Свежесть утра. Гаснут звезды, проступает бледная голубизна неба, в ней тонет взгляд. Ты один в огромном пространстве… Он ощутил приближение неведомого подъема, бога, в которого верил, и сдвигал события как хотел, и думал за других, и страдал. Умиление любви и горести выжимало слезы на глаза, и весь хаос, уродство и нелепость, какими нередко оборачивалась жизнь, уходили прочь, проваливались. На их месте выстраивалась другая; воображаемая жизнь. И эта воображаемая, пусть и черпавшая из будничной, реальной, протекала много интересней, само выстраивание ее доставляло радость и становилось потребностью духа… И вот он придумал юродивого Гришу и то, как Гриша молился, хотя в действительности не было никакого юродивого Гриши и его молитвы, а заходили в дом разные случайные люди, в том числе и бродяжки, и юродивые, на которых он не обращал особенного внимания. Это лишь сейчас ему понадобился юродивый Гриша. А зачем? Кто знает зачем? Кто-то невидимый в тебе придумает и истребит людей — может даже целую армию истребить — либо возвращает к жизни и одевает в те или другие одежды. И помещает либо в чулан, либо в богато обставленную комнату, в залу. Но после некий строгий распорядитель, что стоял в тени, придирчиво шарит фонарем и по одному ему понятным соображениям говорит: это ты зря притащил сюда, этот диван, например, или глупую обезьянку, это совсем лишнее, не идущее к делу, хотя и превосходное само по себе, а вот это на месте, и даже очень кстати.
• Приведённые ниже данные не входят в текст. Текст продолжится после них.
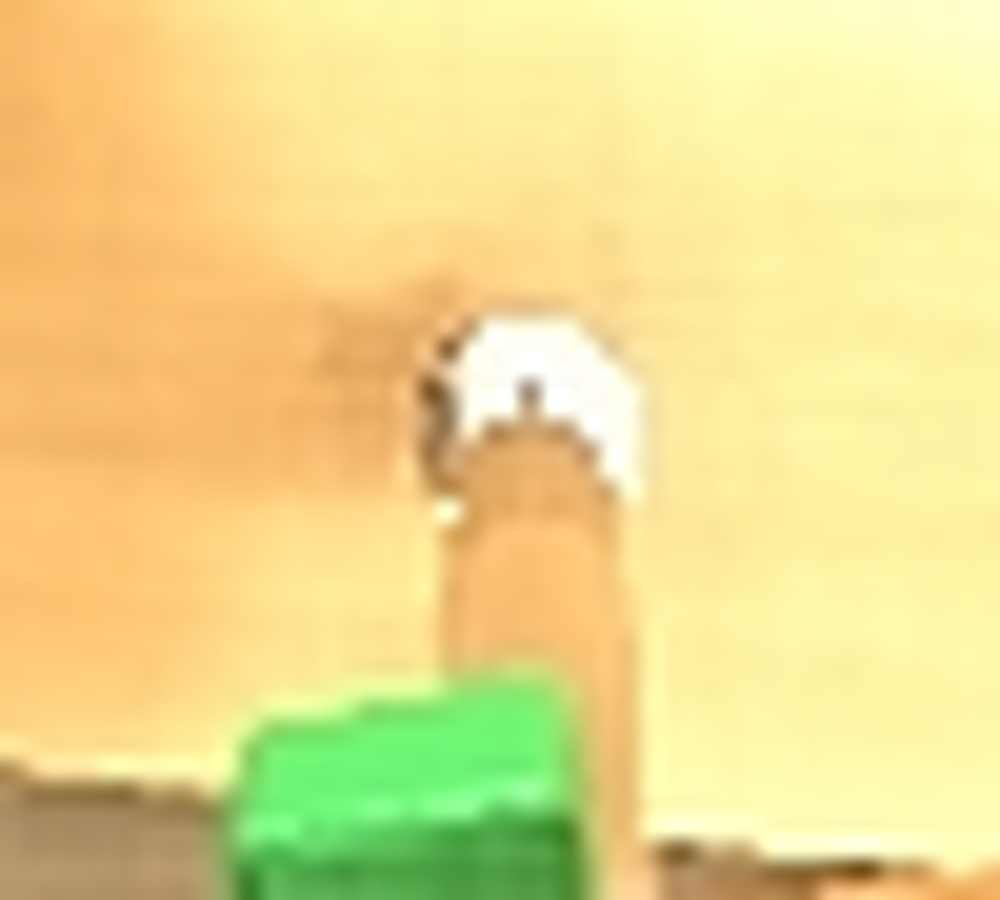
Действие в повести укладывалось в какие-то двое-трое суток. Это получалось само собой. По указке того же режиссера, что сидел в его голове.
Стерн и Руссо с их интересом к внутреннему миру человека и к смене состояний, а также с их небывалой откровенностью помогли Льву Николаевичу найти и понять себя как писателя.